I think it does change your status. If you go on a date a pick a girl up in a Hyundai and test her with an Android phone many will have a different opinion than if you text with apple and pick her up in a audi.
Being rejected by someone who lets brand-loyalty to billion dollar companies dictate their dating preferences isn't even 'a blessing in disguise'. It's just a plain and simple blessing.
That's secondary/high school level stuff, but sure, it happens. Many teens think like this, and they they grow out of it - that's part of the process. At least most do.
I’m not a part of app dating world, but from my understanding the way these apps work is a series of snap judgements. Android vs iPhone is but one of these. I don’t think the problem is really about Android or iPhone at all, but rather that we live in a reality where people make snap value judgements on these apps based on limited information very quickly, and it just so happens that Android/iPhone is one of those factors.
This kind of shows how out of touch we get when we make 6 figures.
Android or Iphone shows wealth? A $1000 dollar purchase for something you use daily is supposed to be expensive?
But when you are in poverty or lower-middle class, $1000 is a lot of money.
It just doesnt have the same meaning when you have money. I imagine the dating world has a bunch of things like this because you meet people of different classes.
The mystery to me is why a guy's reaction to it would be "damn I wish I had an iPhone so that girl would like me" and not "I'm glad I don't have an iPhone so I can weed out these nutjobs".
Because the dating scene is like the hiring scene. There are 100 applicants for every position and in that situation it makes sense to use very noisy low value signals that are cheap.
And just like hiring where there are great employers with silly hiring practices there are great partners with silly filtering rules. And you can cut yourself off from a large part of the market or play the game.
Unlike the potential employer or partner I'm not going to use a silly filter as my filter.
I think you're giving far too much credit to the reasoning abilities of people who filter their dates this way. They're not carefully coming up with heuristics to optimize their "application process". It's just plain ordinary shallowness.
But that aside, your entire analogy is based on the idea that you need to "win" iPhone Girl. What makes her worth winning, and why doesn't she need to win you?
You're allowed to have criteria too. One of mine is that I won't be with someone who has poor judgement. It's the reason I don't date women who are into astrology, or choose their partners based on the brand of their phone.
To use your analogy, iPhone Girl is a job that pays $30K a year while demanding 70 hours per week. That's not good enough for me, I don't care how nice her campus is.
It might changed perceived status by people who can't afford the illusion. (It wont change the way they talk, which is a dead giveaway to people within that class.)
If you can't easily afford an iphone or Audi, someone who can lease an audi and have a payment plan on an iphone looks like they have money.
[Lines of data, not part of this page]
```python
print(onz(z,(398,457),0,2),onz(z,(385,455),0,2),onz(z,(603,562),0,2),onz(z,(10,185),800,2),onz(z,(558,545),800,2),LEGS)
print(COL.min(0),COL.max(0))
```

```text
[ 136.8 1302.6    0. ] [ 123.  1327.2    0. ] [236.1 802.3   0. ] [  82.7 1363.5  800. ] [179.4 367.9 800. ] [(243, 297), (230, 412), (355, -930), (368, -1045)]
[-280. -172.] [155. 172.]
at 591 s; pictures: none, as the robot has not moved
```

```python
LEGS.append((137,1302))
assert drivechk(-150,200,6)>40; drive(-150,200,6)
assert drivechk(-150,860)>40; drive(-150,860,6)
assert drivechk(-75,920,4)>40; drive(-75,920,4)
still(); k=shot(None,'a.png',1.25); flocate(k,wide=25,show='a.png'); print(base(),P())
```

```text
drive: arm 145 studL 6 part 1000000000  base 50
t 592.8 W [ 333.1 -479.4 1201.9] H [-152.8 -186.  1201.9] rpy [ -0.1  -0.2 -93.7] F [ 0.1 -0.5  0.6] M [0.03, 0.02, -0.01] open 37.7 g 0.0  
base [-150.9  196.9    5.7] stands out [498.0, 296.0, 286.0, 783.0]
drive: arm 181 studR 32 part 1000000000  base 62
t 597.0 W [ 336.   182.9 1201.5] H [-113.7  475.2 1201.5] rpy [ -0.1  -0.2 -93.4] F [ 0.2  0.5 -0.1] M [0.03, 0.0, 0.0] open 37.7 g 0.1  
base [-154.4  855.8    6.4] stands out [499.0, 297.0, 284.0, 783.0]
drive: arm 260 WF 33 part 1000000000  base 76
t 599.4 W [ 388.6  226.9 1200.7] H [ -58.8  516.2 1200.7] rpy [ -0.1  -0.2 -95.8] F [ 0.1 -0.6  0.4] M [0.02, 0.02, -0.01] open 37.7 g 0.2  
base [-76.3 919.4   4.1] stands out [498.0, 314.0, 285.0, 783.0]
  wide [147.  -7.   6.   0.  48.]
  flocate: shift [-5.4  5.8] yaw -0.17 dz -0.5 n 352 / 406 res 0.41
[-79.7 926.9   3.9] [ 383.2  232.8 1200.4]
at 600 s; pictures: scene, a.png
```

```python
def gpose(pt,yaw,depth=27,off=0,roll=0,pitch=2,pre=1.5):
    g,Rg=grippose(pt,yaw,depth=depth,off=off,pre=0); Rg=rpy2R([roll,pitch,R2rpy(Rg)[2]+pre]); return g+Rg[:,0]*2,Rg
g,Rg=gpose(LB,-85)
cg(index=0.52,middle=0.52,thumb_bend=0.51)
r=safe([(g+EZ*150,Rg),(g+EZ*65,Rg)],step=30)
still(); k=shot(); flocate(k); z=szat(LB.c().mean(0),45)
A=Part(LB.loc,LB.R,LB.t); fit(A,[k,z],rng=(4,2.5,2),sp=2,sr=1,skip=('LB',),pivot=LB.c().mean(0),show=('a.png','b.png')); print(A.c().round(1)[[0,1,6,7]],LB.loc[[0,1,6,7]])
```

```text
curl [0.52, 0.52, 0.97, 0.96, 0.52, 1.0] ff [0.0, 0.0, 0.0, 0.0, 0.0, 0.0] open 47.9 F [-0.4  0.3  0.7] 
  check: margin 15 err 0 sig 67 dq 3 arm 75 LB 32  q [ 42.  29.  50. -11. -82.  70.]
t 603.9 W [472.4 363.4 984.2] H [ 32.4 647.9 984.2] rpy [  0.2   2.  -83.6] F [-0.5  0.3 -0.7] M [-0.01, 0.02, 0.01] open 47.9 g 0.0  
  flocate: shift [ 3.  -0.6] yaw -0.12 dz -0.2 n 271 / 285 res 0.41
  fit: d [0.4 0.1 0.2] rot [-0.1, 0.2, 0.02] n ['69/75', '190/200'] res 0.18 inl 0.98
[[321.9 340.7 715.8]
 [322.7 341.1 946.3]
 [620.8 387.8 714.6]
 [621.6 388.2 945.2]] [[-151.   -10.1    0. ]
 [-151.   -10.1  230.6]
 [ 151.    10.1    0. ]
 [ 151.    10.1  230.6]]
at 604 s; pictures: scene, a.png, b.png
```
Where once you make 6 figures, these seem like just another car/phone. Heck, when you buy cheap veblen goods like an Audi/iphone, it makes you look like you are compensating for your lack of income. Even 250k cars are barely impressive to a 6 fig earner because they can afford it too.
To a 6 fig earner, a hyundai and android are just the best tools for the job.
But iPhones are so common how it is something special anymore?
When I see someone with something that is not an iPhone I instantly become curious to find out what phone it is and why they didn't get an iPhone.